Zhang et al. (2022)'s test for general linear hypothesis testing (GLHT) problem for high-dimensional data under heteroscedasticity.
Arguments
- Y
A list of \(k\) data matrices. The \(i\)th element represents the data matrix (\(p\times n_i\)) from the \(i\)th population with each column representing a \(p\)-dimensional observation.
- G
A known full-rank coefficient matrix (\(q\times k\)) with \(\operatorname{rank}(\boldsymbol{G})< k\).
- n
A vector of \(k\) sample sizes. The \(i\)th element represents the sample size of group \(i\), \(n_i\).
- p
The dimension of data.
Value
A (list) object of S3
class htest
containing the following elements:
- p.value
the \(p\)-value of the test proposed by Zhang et al. (2022)
- statistic
the test statistic proposed by Zhang et al. (2022).
- beta
the parameters used in Zhang et al. (2022)'s test.
- df
estimated approximate degrees of freedom of Zhang et al. (2022)'s test.
Details
Suppose we have the following \(k\) independent high-dimensional samples: $$ \boldsymbol{y}_{i1},\ldots,\boldsymbol{y}_{in_i}, \;\operatorname{are \; i.i.d. \; with}\; \operatorname{E}(\boldsymbol{y}_{i1})=\boldsymbol{\mu}_i,\; \operatorname{Cov}(\boldsymbol{y}_{i1})=\boldsymbol{\Sigma}_i,i=1,\ldots,k. $$ It is of interest to test the following GLHT problem: $$H_0: \boldsymbol{G M}=\boldsymbol{0}, \quad \text { vs. } \; H_1: \boldsymbol{G M} \neq \boldsymbol{0},$$ where \(\boldsymbol{M}=(\boldsymbol{\mu}_1,\ldots,\boldsymbol{\mu}_k)^\top\) is a \(k\times p\) matrix collecting \(k\) mean vectors and \(\boldsymbol{G}:q\times k\) is a known full-rank coefficient matrix with \(\operatorname{rank}(\boldsymbol{G})<k\).
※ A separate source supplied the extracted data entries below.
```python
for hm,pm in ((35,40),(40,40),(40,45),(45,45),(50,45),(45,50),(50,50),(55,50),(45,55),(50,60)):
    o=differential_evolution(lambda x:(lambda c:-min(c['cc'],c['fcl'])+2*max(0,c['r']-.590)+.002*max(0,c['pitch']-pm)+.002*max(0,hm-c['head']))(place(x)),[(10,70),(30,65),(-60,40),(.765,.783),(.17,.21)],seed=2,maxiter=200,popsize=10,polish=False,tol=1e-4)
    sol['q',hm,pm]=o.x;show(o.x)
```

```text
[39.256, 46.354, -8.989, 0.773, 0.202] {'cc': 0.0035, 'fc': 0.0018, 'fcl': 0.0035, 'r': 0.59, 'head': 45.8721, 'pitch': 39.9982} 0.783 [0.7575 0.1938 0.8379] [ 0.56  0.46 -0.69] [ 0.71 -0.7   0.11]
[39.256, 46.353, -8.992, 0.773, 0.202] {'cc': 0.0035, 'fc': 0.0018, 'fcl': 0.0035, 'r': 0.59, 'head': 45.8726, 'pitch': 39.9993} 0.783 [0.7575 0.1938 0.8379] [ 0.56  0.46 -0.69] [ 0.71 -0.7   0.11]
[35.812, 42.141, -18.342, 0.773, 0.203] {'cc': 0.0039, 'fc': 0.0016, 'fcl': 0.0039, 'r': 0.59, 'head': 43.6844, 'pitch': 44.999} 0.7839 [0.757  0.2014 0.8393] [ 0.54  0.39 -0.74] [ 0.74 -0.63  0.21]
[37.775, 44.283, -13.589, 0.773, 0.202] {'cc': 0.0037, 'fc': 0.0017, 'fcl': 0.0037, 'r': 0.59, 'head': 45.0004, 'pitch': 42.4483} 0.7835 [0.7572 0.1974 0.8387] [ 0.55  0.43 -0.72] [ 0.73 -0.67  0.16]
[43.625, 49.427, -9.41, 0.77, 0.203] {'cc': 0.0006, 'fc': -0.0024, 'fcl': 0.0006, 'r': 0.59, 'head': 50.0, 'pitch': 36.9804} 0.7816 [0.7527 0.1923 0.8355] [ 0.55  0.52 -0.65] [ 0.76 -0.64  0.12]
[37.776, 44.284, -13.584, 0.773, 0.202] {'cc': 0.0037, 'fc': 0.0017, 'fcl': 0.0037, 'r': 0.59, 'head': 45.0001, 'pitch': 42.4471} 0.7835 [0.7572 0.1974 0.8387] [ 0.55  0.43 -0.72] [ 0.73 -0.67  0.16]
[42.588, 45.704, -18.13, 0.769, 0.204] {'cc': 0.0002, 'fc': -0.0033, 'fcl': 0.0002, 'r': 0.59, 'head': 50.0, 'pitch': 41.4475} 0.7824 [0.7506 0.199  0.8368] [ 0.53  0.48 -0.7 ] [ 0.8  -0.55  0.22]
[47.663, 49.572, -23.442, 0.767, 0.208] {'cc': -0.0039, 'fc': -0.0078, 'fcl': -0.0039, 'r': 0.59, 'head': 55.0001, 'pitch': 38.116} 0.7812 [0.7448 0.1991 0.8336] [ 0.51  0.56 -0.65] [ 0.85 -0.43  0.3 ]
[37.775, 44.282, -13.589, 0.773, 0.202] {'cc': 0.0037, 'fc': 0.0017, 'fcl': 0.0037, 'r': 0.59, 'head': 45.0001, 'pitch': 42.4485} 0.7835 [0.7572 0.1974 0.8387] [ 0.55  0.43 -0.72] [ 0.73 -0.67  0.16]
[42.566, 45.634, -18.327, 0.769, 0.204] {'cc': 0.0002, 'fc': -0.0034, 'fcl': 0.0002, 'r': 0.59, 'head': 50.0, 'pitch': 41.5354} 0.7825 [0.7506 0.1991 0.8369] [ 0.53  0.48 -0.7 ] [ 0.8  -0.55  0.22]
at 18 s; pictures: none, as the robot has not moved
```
Zhang et al. (2022) proposed the following test statistic: $$ T_{ZZG}=\|\boldsymbol{C} \hat{\boldsymbol{\mu}}\|^2, $$ where \(\boldsymbol{C}=[(\boldsymbol{G D G}^\top)^{-1/2}\boldsymbol{G}]\otimes\boldsymbol{I}_p\) with \(\boldsymbol{D}=\operatorname{diag}(1/n_1,\ldots,1/n_k)\), and \(\hat{\boldsymbol{\mu}}=(\bar{\boldsymbol{y}}_1^\top,\ldots,\bar{\boldsymbol{y}}_k^\top)^\top\) with \(\bar{\boldsymbol{y}}_{i},i=1,\ldots,k\) being the sample mean vectors.
They showed that under the null hypothesis, \(T_{ZZG}\) and a chi-squared-type mixture have the same normal or non-normal limiting distribution.
References
Zhang J, Zhou B, Guo J (2022). “Linear hypothesis testing in high-dimensional heteroscedastic one-way MANOVA: A normal reference \(L^2\)-norm based test.” Journal of Multivariate Analysis, 187, 104816. doi:10.1016/j.jmva.2021.104816 .
Examples
set.seed(1234)
k <- 3
p <- 50
n <- c(25, 30, 40)
rho <- 0.1
M <- matrix(rep(0, k * p), nrow = k, ncol = p)
avec <- seq(1, k)
Y <- list()
for (g in 1:k) {
a <- avec[g]
y <- (-2 * sqrt(a * (1 - rho)) + sqrt(4 * a * (1 - rho) + 4 * p * a * rho)) / (2 * p)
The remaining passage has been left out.